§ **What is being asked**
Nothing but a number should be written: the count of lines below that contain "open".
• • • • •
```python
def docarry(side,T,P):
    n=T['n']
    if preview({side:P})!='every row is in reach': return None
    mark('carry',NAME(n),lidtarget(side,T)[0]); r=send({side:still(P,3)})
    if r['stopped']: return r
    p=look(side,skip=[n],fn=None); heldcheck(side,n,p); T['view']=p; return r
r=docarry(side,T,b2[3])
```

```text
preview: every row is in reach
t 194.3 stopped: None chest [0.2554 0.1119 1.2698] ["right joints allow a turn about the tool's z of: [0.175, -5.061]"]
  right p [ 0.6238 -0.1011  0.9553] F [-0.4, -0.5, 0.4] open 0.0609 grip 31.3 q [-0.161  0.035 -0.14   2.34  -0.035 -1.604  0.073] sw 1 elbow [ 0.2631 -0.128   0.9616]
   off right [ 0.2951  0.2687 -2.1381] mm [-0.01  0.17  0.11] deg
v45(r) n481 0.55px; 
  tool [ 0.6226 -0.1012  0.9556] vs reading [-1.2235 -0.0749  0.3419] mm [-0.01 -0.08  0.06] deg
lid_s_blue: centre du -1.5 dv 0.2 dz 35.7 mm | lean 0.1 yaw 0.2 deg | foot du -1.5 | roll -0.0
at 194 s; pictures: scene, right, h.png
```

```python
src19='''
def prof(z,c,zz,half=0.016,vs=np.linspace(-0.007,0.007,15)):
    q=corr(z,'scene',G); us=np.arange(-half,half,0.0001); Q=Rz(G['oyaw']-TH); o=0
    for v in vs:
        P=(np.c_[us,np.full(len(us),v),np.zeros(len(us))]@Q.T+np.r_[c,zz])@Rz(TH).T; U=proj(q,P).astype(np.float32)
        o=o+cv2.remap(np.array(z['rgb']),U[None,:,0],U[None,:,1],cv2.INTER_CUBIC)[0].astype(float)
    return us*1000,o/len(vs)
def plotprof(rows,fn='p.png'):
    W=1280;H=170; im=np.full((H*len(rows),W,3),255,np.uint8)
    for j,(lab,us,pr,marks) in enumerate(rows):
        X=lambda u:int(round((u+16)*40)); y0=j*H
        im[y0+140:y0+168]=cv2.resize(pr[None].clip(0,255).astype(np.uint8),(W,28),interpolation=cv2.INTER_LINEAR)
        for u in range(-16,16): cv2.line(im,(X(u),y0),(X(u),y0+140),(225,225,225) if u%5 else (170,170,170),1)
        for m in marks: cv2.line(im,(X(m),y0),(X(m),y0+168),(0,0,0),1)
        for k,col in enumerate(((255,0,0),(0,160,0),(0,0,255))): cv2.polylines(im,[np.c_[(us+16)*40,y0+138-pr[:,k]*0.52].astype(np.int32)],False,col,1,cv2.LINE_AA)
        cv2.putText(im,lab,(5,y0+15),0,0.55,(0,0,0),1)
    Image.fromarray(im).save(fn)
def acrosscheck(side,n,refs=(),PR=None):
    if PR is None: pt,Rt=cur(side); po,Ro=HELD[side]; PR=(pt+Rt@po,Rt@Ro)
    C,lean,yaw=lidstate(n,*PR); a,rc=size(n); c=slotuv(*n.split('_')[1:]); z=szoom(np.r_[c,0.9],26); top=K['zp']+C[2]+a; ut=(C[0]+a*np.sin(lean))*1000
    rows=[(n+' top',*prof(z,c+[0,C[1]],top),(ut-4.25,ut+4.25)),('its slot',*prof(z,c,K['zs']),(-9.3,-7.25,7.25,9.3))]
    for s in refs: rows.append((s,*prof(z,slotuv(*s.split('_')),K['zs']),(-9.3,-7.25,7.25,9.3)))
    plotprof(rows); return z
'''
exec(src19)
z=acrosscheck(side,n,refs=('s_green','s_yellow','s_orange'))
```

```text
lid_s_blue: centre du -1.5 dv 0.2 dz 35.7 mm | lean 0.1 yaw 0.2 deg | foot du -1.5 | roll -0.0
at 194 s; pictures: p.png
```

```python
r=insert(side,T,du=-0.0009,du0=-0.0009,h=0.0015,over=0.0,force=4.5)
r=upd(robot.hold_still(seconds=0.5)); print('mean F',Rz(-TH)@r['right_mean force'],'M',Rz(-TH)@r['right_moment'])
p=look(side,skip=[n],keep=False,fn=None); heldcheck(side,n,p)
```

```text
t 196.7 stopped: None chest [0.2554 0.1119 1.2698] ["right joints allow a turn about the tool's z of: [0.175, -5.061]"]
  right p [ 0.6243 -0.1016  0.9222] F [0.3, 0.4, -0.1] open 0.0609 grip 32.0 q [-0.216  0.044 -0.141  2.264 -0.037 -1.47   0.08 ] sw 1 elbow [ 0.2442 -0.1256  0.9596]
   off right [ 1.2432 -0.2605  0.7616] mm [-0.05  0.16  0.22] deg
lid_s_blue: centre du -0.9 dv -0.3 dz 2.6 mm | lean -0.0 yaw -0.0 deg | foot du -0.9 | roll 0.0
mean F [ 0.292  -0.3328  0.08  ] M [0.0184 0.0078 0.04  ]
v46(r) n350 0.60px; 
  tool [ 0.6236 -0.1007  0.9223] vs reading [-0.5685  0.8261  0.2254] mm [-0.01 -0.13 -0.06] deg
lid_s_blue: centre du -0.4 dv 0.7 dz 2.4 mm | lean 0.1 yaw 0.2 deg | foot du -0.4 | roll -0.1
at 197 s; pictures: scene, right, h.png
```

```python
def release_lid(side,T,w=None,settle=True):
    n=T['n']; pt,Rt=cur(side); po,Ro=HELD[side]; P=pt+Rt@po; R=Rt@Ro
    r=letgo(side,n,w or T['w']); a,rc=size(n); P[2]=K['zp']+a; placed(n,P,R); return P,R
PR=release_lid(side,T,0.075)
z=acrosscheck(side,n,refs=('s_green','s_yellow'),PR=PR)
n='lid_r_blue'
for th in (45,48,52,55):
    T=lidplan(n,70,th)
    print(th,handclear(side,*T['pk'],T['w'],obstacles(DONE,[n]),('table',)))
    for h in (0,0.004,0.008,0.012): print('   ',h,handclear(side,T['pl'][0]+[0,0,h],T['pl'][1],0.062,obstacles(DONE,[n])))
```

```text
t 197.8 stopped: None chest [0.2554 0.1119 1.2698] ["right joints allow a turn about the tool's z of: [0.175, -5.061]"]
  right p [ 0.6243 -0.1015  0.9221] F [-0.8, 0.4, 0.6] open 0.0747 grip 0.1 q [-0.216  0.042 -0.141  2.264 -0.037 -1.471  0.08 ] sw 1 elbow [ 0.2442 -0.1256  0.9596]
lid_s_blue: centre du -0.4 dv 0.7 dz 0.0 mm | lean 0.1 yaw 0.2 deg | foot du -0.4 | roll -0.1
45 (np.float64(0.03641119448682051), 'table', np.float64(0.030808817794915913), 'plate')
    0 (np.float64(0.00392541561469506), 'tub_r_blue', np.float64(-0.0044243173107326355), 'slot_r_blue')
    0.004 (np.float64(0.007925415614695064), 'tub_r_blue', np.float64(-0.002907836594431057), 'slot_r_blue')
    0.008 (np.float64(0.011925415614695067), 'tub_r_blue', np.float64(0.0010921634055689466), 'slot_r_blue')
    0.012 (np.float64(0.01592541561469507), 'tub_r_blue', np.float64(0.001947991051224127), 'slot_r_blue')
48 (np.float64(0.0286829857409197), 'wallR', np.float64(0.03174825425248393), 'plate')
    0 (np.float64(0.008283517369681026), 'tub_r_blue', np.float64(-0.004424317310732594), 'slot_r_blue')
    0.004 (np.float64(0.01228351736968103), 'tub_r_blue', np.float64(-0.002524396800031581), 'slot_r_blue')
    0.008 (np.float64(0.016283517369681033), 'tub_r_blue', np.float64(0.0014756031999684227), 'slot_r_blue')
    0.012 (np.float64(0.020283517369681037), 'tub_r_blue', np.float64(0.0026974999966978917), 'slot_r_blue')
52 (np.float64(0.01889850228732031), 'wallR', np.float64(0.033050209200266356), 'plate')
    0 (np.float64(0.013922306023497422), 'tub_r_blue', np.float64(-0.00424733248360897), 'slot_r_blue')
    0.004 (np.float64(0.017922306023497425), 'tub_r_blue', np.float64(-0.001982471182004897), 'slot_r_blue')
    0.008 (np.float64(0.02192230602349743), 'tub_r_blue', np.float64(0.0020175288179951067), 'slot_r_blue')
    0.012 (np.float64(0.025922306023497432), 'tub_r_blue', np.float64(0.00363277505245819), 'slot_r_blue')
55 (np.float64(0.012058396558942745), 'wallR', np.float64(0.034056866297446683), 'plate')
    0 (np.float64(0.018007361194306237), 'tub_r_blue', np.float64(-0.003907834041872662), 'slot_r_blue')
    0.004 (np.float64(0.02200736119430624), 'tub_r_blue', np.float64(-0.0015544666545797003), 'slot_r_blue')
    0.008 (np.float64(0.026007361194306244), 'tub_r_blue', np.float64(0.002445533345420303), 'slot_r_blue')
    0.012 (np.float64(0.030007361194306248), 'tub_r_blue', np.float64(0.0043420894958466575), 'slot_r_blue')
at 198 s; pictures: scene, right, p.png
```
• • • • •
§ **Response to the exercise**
3